Our nation’s poor suffer through disease until they can hold out no longer then seek treatment at the emergency room. After recovery, if they haven’t waited too long to survive, they struggle to pay for their treatment – a debt that the hospitals will go after with vulture-like voracity. Bankruptcy ensues, further burdening the private insurance premium. If the poor person had a government option to pay for preventive care, this scenario is likely to not have happened at all.

We have an economic system that allows businesses to cover their costs by raising prices. Conversely, we have an economic system that allows businesses to keep profits that occur from finding lower priced material markets and cheaper labor, like in China. When they lose money the public pays, but when the reap greater profits they keep it. It is a win-win for the corporations. It is time that these immensely wealthy insurance corporations feel our pain.

Argument against:

The public option costs too much.

Rebuttal:

Compared to what? The Iraqi occupation? Anyway, the total bill will be under President Obama’s bar or it won’t get signed.

The government loses more each year in loss of tax revenue from the federal exclusion on insurance premiums than the projected $90 Billion per year cost of the entire health reform package. This is from a study done by the Kaiser Family Foundation on tax subsidies for health premiums:

The largest tax subsidy for private health insurance — federal exclusion from income and payroll taxes of employer and employee contributions for employer-sponsored health insurance — was estimated to cost the U.S. Treasury around $200 billion in lost revenue in 2007, or more than one-half of the estimated net federal outlays for the Medicare program for that year. Other prominent tax subsidies for private health insurance include the exclusion of health insurance premiums from state income taxes, the federal tax deduction for the self-employed, and the health care deduction for health expenses (including premiums) exceeding 7.5% of adjusted gross income. (Emphasis mine.)

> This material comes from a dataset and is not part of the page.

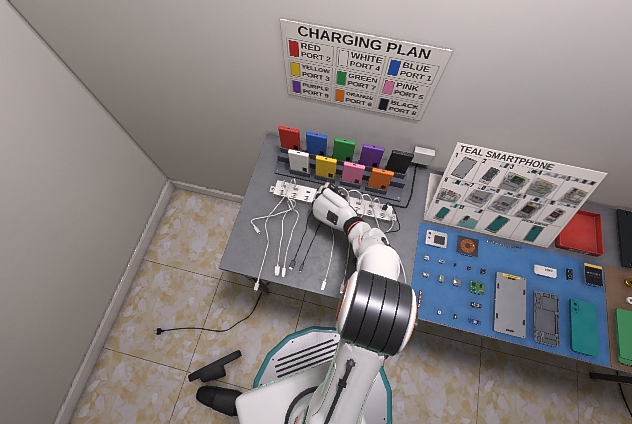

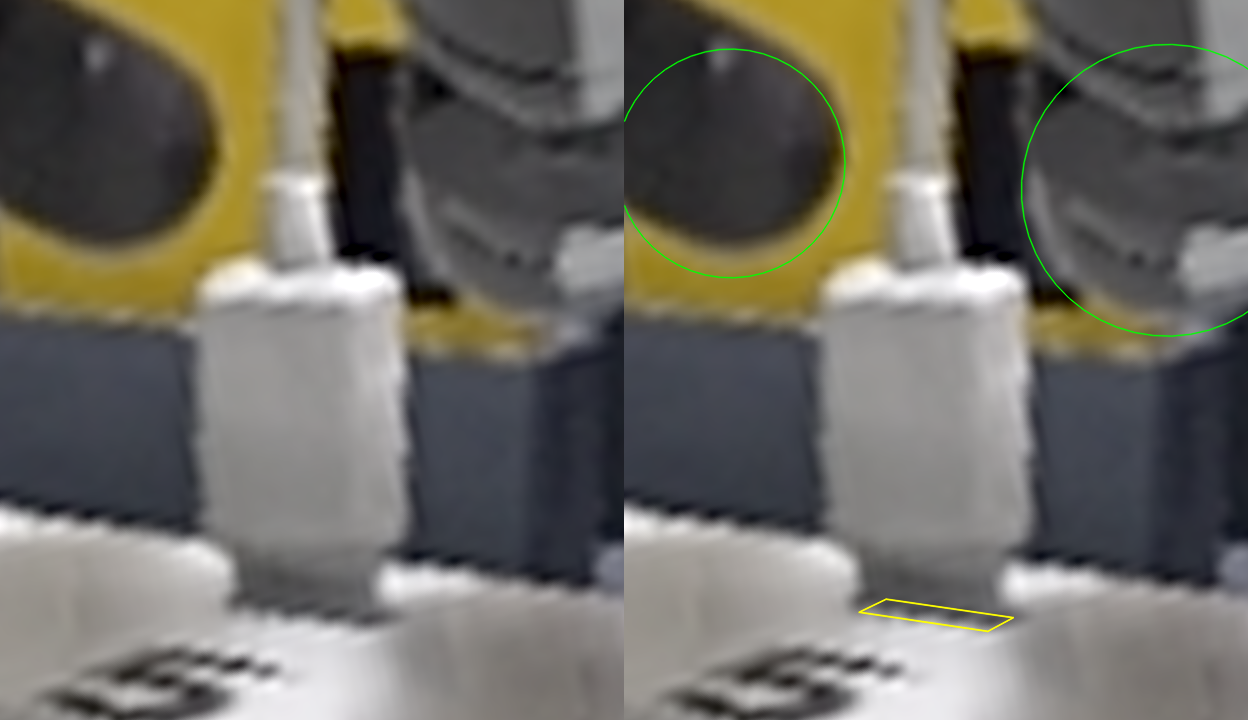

The health care reform package with the public option saves enough in premium dollars to offset any new taxes on health premiums which is just one way being considered to pay for reform. The option being considered in congress would affect only the most generous insurance plans.

My three points here are first, insurance companies could stand the strain of losing a few million customers since they monopolize the market. Secondly, the shifting of costs and subsequent over-burdening of privately held premiums due to the uninsured can be fixed by providing the uninsured with a low-cost, continual health care plan. Finally, there are many ways to pay for this plan, one of which is to eliminate the federal exclusion on only the most generous insurance policies.